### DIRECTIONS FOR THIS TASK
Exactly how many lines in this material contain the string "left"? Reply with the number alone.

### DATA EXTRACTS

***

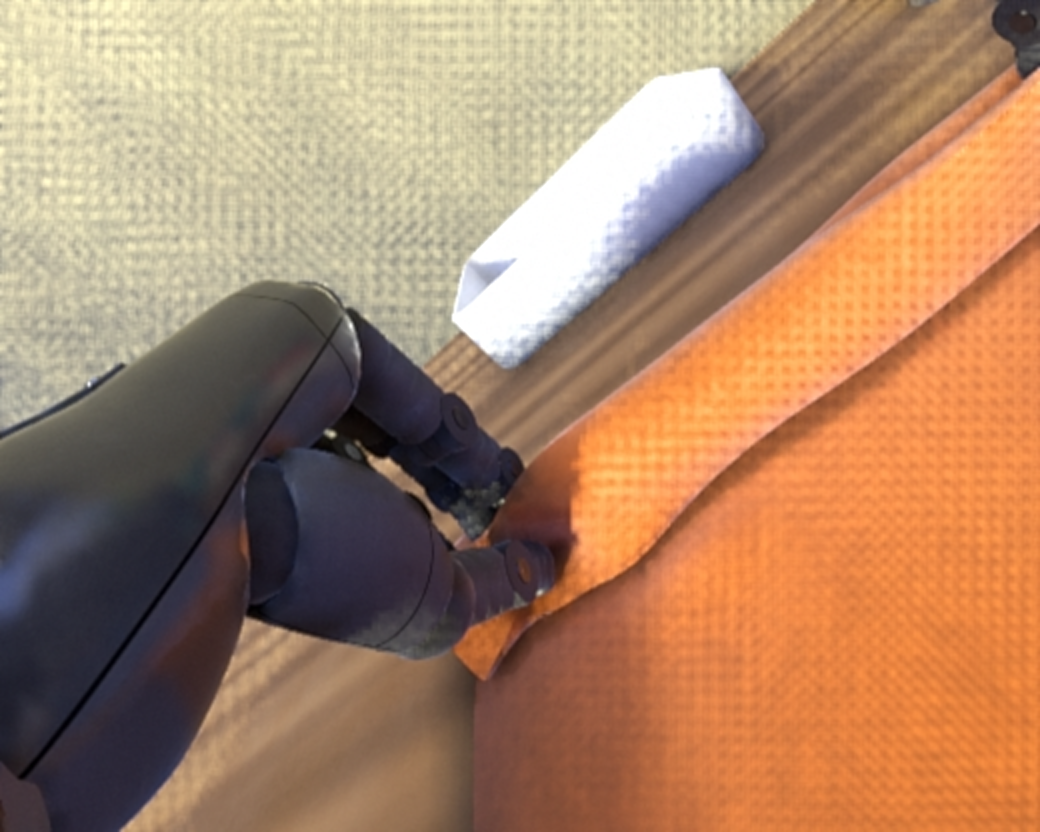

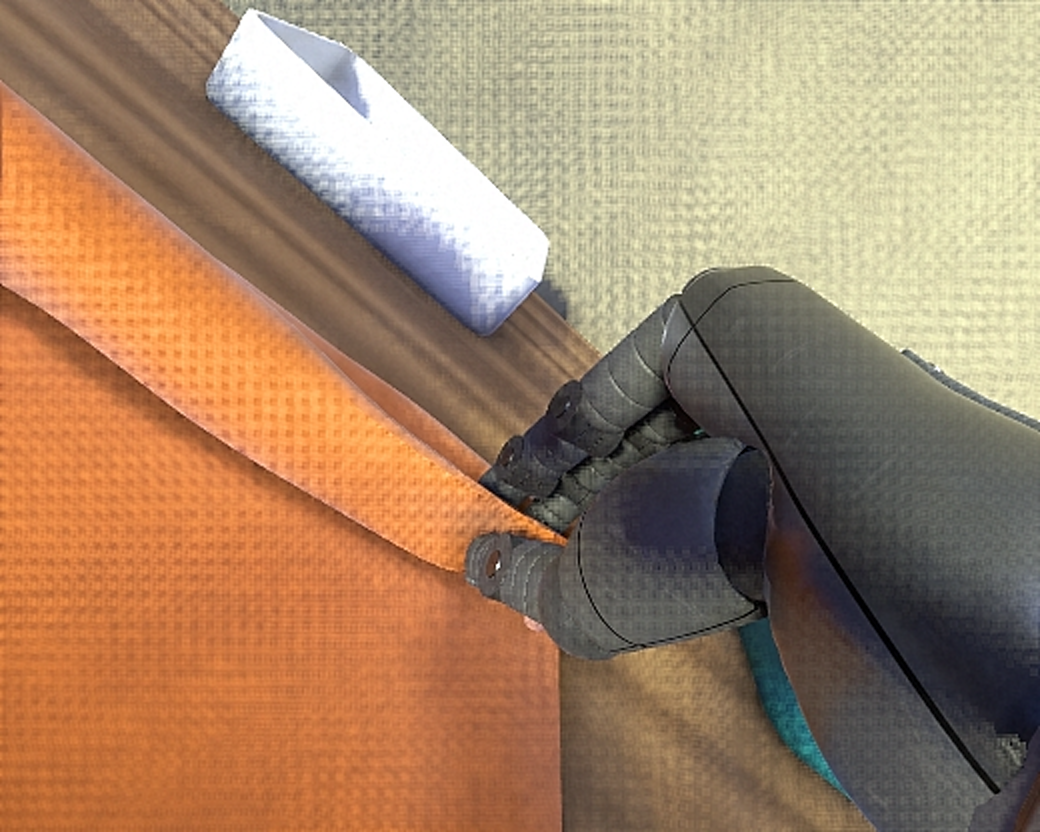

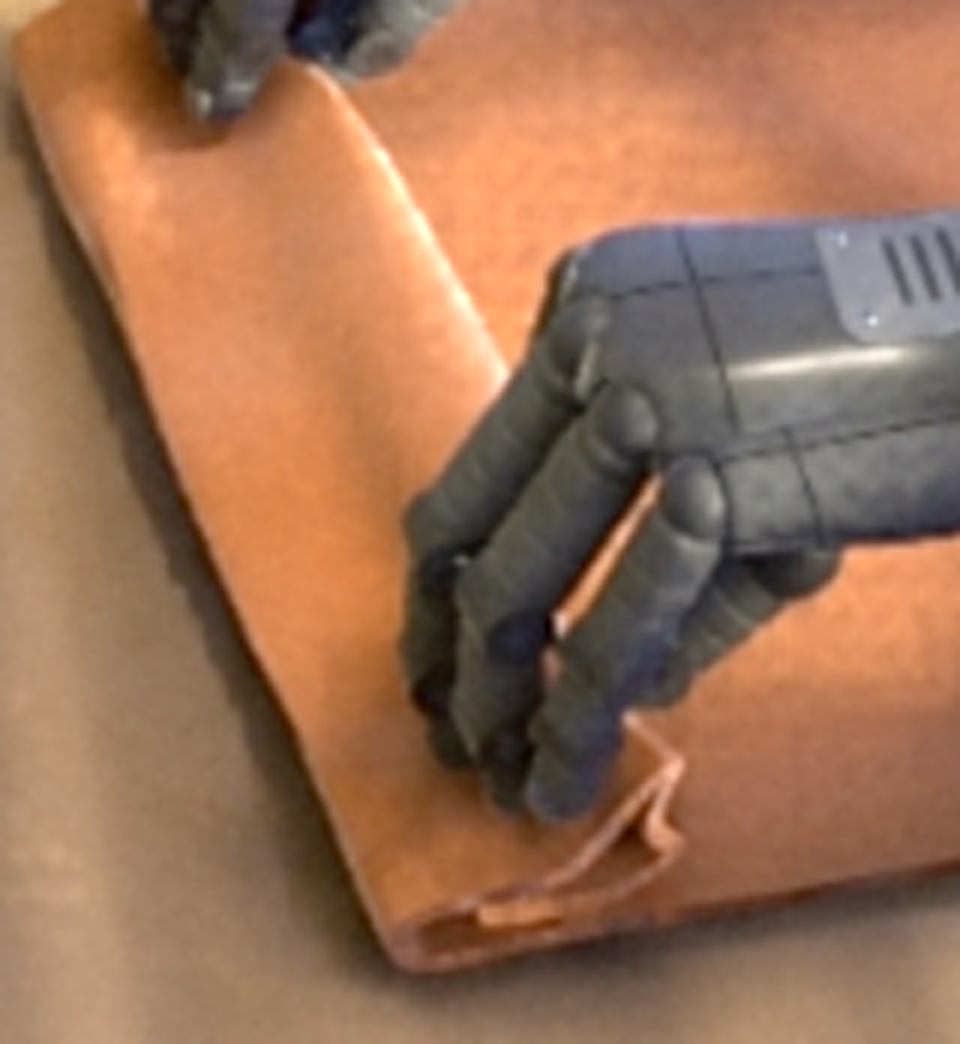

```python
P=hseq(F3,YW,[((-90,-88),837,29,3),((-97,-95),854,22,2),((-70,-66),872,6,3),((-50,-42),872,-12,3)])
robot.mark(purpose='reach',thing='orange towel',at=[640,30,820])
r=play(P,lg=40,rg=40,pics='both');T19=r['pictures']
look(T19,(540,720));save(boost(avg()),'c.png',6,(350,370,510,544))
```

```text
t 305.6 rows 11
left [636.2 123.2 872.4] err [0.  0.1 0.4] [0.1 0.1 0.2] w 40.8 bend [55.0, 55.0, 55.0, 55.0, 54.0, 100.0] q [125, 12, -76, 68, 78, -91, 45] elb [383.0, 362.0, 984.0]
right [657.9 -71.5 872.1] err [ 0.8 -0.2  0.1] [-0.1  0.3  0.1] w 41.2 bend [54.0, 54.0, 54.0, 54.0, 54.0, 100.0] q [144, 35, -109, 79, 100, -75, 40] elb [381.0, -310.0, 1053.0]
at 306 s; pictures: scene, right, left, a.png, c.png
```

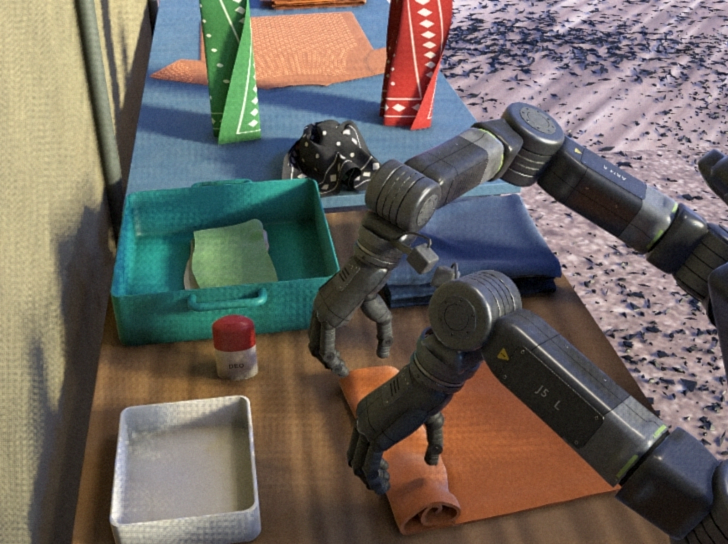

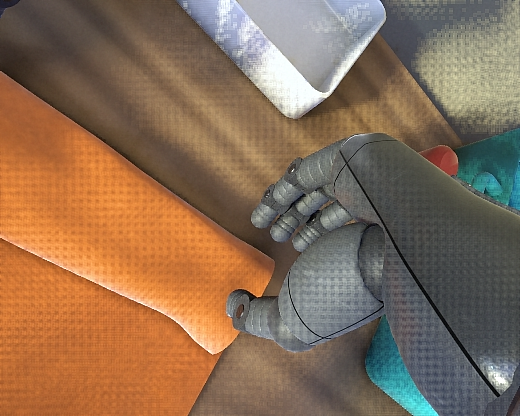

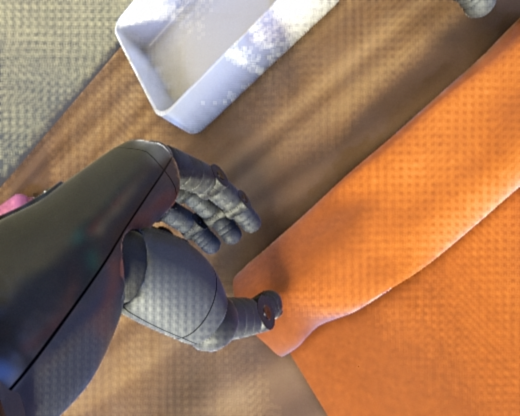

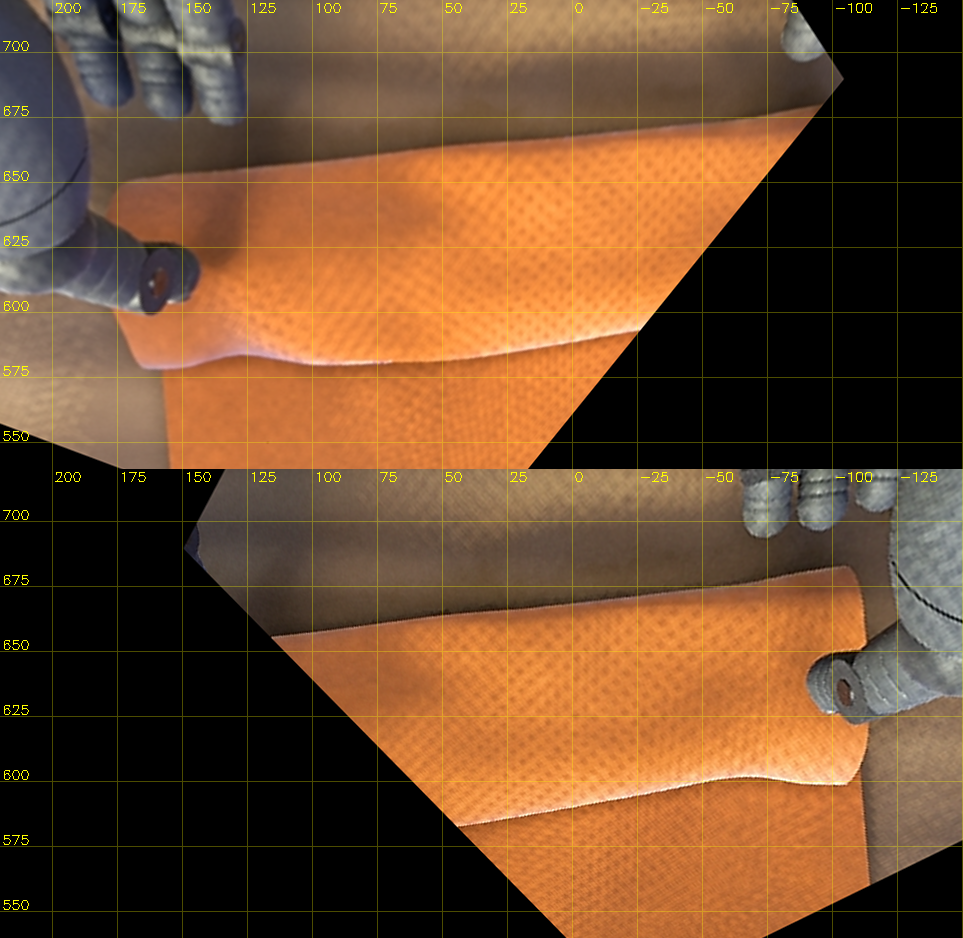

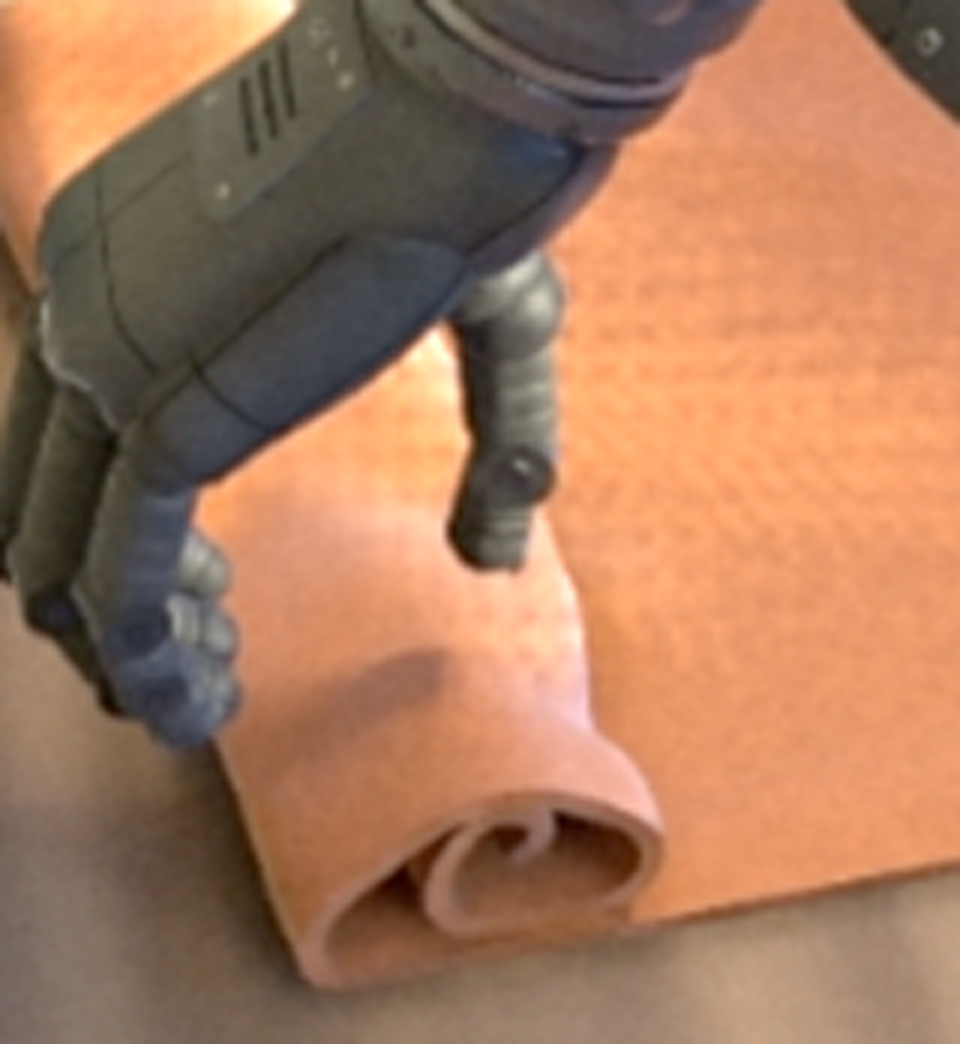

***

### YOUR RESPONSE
2